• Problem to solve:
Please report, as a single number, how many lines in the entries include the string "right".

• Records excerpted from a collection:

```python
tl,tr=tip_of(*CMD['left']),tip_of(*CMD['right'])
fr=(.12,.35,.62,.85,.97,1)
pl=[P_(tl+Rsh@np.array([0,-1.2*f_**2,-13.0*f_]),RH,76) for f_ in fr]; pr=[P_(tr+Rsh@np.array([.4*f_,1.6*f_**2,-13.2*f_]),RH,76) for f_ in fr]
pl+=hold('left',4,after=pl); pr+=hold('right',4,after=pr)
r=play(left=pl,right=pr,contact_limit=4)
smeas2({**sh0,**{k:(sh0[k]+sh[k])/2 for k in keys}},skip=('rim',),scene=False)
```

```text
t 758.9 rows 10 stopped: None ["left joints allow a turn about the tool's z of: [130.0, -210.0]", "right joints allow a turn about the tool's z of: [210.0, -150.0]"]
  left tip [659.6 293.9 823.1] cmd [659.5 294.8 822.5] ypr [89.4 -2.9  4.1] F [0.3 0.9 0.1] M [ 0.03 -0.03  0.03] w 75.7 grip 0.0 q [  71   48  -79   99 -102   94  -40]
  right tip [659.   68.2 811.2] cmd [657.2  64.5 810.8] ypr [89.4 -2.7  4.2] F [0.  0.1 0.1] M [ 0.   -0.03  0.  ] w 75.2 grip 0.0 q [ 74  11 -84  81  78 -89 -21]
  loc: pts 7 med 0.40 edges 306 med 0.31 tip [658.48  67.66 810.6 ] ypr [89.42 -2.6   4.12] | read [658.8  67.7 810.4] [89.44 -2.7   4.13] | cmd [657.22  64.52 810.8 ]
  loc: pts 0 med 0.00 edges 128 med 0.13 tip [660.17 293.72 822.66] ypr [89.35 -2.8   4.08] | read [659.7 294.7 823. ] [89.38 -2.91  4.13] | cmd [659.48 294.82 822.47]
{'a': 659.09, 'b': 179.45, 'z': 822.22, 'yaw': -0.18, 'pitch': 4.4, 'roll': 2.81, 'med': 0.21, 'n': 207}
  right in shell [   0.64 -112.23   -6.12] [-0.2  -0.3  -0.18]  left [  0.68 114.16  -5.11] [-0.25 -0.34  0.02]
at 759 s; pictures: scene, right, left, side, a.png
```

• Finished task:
7